I am trying to generate some python code from Hy. How is that done better?

I have tried several approaches. One is with a macro:

(defmacro make-vars [data]
  (setv res '())
  (for [element data]
    (setv varname (HySymbol (+ "var" (str element))))
    (setv res (cons `(setv ~varname 0) res)))
  `(do ~@res))

Then after capturing macroexpansion, I print python disassembly of a code.

However, it seems that with macros I am unable to pass variables, so that:

(setv vnames [1 2 3])
(make-vars vnames)

defines varv, varn, vara and so on, in stead of var1, var2, var3. It seems that correct invocation could be made with:

(macroexpand `(make-vars ~vnames))

but that seems to be excessively complex.

Other issue I have encountered is the necessity of HySymbol, which came as a big surprise.
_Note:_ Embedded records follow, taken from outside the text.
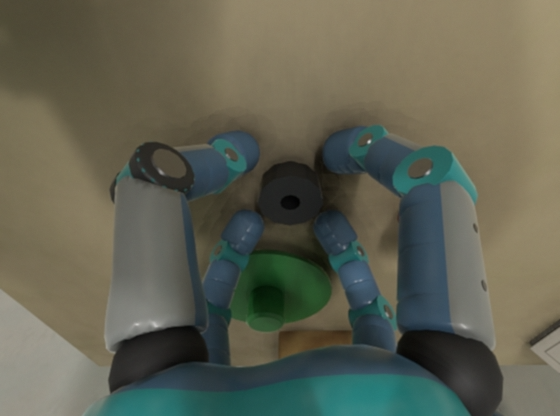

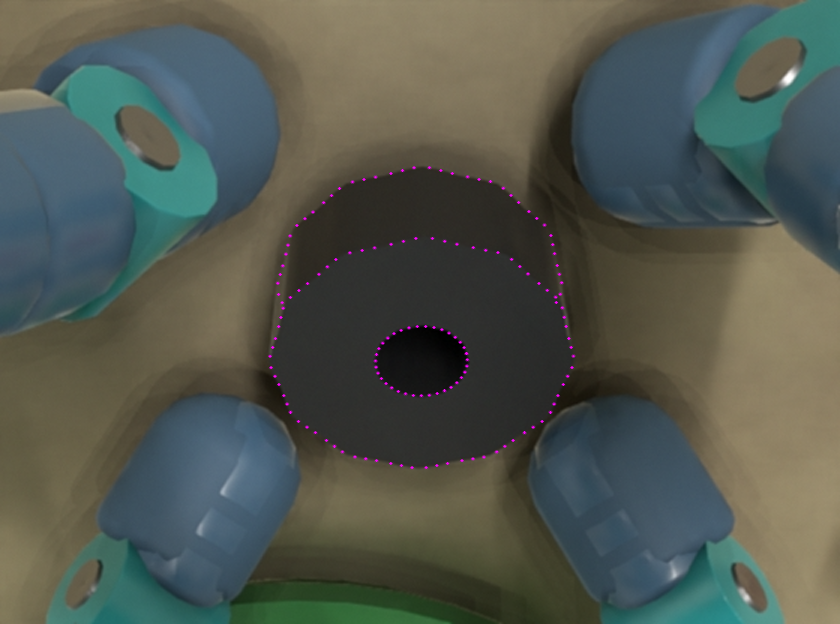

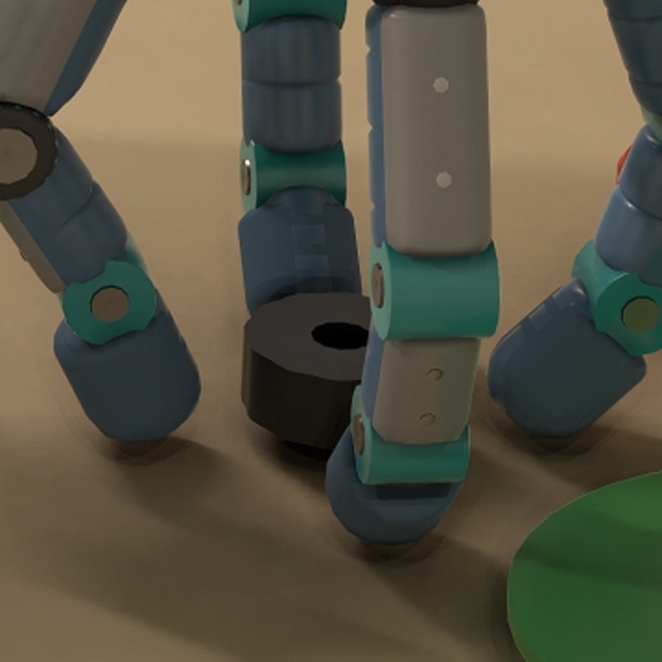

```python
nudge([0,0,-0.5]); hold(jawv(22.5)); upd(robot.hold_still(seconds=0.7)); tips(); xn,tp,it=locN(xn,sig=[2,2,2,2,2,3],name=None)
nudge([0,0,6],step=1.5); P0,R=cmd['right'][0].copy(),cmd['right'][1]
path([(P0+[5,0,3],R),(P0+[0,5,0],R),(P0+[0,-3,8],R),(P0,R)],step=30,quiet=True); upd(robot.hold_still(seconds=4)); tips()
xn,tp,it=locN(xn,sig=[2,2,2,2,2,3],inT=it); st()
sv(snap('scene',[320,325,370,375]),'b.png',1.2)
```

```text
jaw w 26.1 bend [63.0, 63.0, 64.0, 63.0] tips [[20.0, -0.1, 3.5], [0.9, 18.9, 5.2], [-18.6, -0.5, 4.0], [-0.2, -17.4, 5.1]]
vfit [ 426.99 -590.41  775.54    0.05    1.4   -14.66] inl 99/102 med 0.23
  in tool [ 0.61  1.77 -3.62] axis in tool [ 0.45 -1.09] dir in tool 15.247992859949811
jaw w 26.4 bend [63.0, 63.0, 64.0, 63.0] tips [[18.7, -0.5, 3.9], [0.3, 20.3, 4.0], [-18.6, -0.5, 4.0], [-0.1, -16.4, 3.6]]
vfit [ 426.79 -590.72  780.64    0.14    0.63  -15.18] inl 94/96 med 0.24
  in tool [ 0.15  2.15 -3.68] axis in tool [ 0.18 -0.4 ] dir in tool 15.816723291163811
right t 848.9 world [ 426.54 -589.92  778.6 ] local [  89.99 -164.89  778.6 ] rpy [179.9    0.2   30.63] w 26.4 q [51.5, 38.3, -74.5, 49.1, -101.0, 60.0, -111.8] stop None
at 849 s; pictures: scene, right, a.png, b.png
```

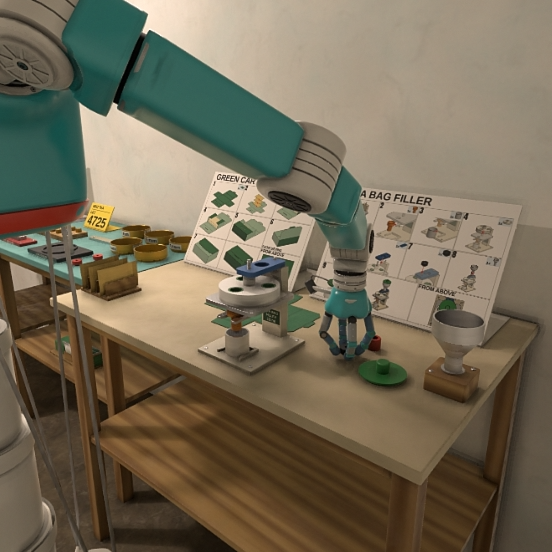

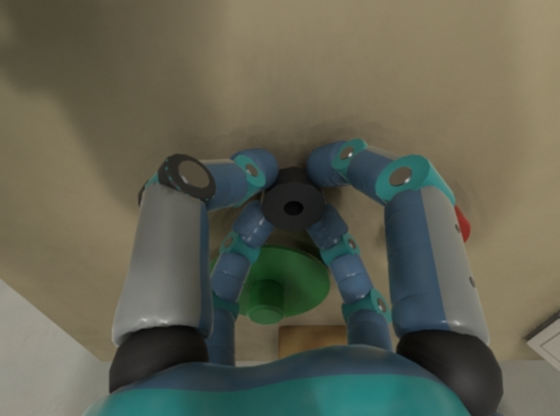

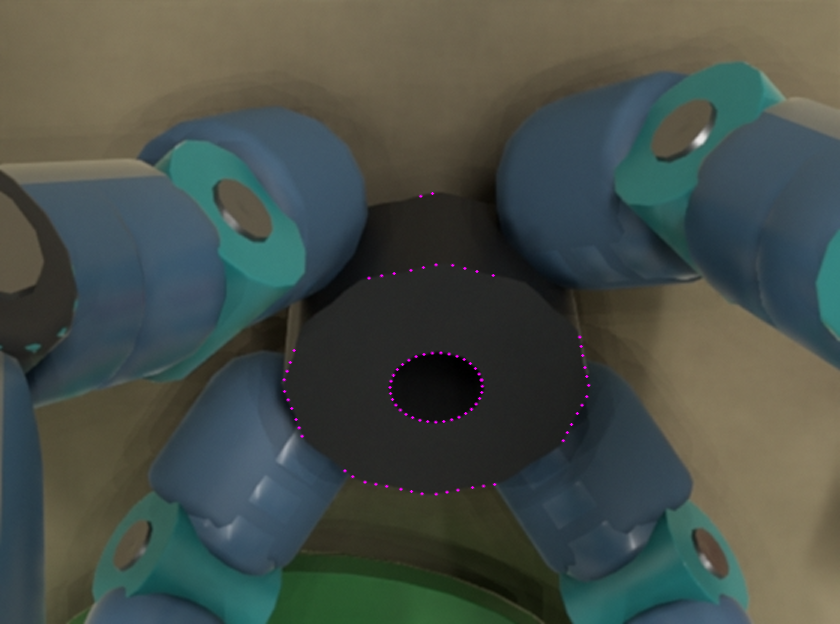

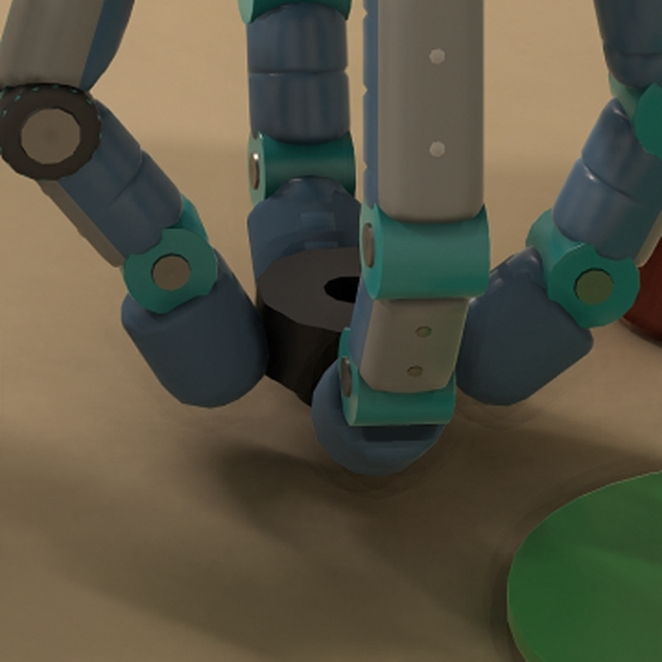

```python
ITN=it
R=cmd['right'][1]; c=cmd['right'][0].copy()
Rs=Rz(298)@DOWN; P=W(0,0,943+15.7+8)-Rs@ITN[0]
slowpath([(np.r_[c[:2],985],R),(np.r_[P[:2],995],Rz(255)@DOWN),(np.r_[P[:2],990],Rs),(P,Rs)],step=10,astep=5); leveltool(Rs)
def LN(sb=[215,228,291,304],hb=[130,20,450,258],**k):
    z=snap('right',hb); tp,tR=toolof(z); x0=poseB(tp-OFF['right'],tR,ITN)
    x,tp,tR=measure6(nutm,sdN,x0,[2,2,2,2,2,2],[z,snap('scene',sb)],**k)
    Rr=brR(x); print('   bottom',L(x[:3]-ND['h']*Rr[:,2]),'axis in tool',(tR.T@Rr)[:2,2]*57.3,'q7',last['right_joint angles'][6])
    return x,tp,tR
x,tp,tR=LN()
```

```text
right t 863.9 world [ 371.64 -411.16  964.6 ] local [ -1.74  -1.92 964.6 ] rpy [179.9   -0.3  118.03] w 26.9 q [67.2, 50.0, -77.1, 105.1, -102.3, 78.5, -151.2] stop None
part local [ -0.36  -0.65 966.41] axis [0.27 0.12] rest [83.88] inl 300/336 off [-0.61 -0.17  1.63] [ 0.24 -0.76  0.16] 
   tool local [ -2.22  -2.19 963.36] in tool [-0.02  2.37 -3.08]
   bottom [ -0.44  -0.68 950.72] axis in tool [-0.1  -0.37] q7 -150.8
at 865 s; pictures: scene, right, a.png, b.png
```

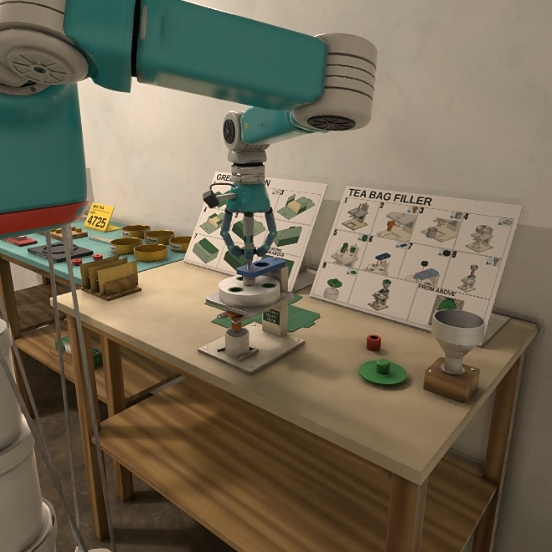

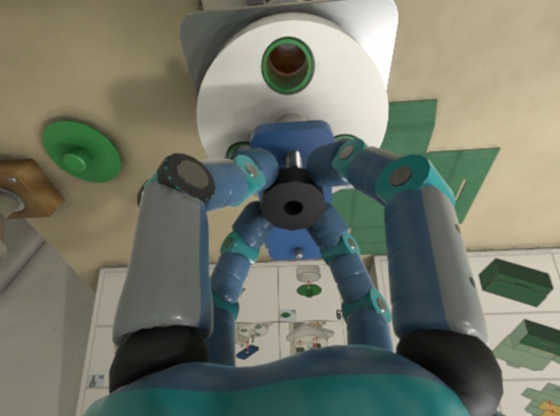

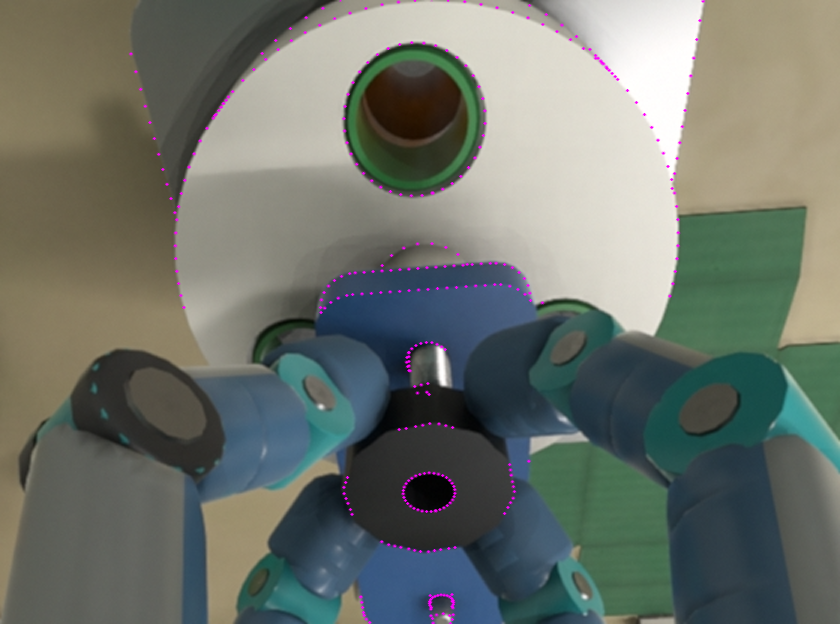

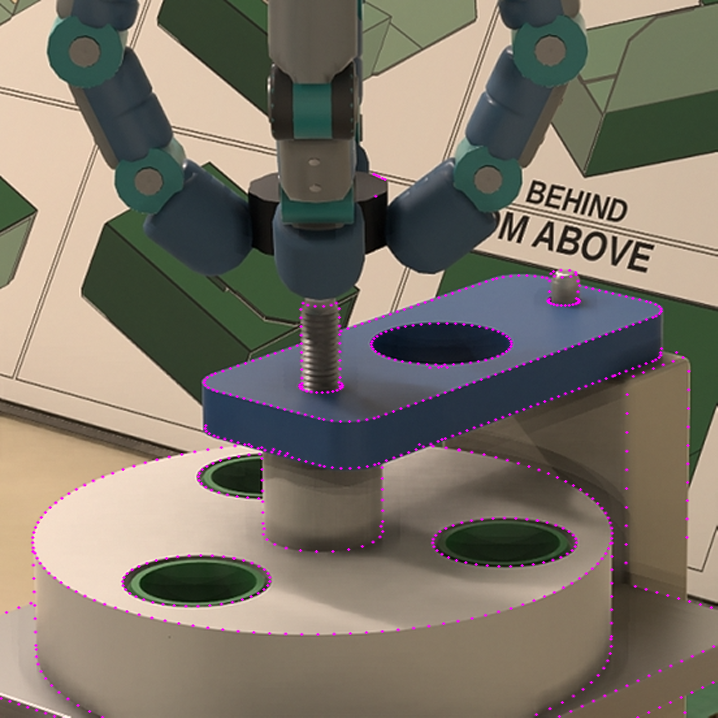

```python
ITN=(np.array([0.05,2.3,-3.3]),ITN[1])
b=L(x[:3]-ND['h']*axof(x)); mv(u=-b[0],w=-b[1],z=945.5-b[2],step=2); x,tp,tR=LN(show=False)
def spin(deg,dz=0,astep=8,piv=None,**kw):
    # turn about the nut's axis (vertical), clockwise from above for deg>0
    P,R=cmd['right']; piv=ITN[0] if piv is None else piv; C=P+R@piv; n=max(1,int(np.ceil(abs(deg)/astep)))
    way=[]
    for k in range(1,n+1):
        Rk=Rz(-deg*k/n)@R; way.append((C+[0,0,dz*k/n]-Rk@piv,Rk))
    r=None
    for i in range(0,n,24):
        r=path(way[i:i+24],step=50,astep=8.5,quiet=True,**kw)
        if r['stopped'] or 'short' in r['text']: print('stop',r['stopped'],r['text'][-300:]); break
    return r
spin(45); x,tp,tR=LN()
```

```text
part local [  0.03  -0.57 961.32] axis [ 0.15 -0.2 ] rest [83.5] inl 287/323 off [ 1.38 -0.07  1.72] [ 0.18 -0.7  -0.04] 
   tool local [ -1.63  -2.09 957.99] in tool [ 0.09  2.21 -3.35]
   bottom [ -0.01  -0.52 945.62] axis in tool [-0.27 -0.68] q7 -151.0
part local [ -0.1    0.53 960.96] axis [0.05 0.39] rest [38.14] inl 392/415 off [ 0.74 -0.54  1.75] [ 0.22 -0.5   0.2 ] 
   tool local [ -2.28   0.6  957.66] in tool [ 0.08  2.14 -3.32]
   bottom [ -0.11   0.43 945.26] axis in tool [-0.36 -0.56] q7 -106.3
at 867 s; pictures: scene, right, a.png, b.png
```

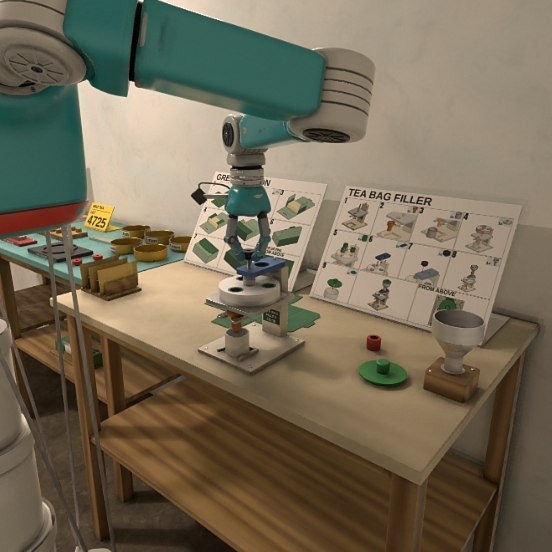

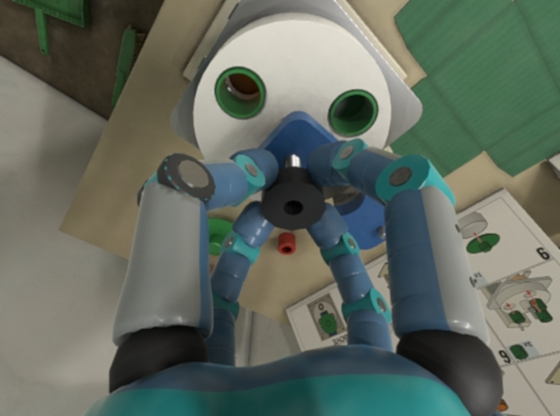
But I have really been hurt by that, when I tried second approach, where I made a function that returns quoted forms:

(defn make-faction-detaches [faction metadata unit-types]
  (let [meta-base (get metadata "Base")
        meta-pattern (get metadata "Sections")
        class-cand []
        class-def '()
        class-grouping (dict)]
    (for [(, sec-name sec-flag) (.iteritems meta-pattern)]
      ;; if section flag is set but no unit types with the section are found, break and return nothing
      (print "checking" sec-name)
      (if-not (or (not sec-flag) (any (genexpr (in sec-name (. ut roles)) [ut unit-types])))
              (break)
              ;; save unit types for section 
              (do
               (print "match for section" sec-name)
               (setv sec-grouping (list-comp ut [ut unit-types]
                                             (in sec-name (. ut roles))))
               (print (len sec-grouping) "types found for section" sec-name)
               (when sec-grouping
                 (assoc class-grouping sec-name sec-grouping))))
      ;; in case we finished the cycle
      (else
       (do
        (def
          class-name (.format "{}_{}" (. meta-base __name__) (fix-faction-string faction))
          army-id (.format "{}_{}" (. meta-base army_id) (fix-faction-string faction))
          army-name (.format "{} ({})" (fix-faction-name faction) (. meta-base army_name)))
         (print "Class name is" class-name)
         (print "Army id is" army-id)
         (print "Army name is" army-name)
         (setv class-cand [(HySymbol class-name)])
         (setv class-def [`(defclass ~(HySymbol class-name) [~(HySymbol (. meta-base __name__))]
                            [army_name ~(HyString army-name)
                             faction ~(HyString faction)
                             army_id ~(HyString army-id)]
                             (defn --init-- [self]
                               (.--init-- (super) ~(HyDict (interleave (genexpr (HyString k) [k class-grouping])
                                                                       (cycle [(HyInteger 1)]))))
                               ~@(map (fn [key]
                                        `(.add-classes (. self ~(HySymbol key))
                                                       ~(HyList (genexpr (HySymbol (. ut __name__))
                                                                         [ut (get class-grouping key)]))))
                                      class-grouping)))]))))
    (, class-def class-cand)))

That function takes metadata that looks like this in python:

metadata = [
    {'Base': DetachPatrol,
     'Sections': {'hq': True, 'elite': False,
                  'troops': True, 'fast': False,
                  'heavy': False, 'fliers': False,
                  'transports': False}}]

And takes a list of classes that have form of:

class SomeSection(object):
    roles = ['hq']

It required extensive usage of internal classes of hy, and I failed to properly represent True and False, resorting to HyInteger(1) and HyInteger(0) instead.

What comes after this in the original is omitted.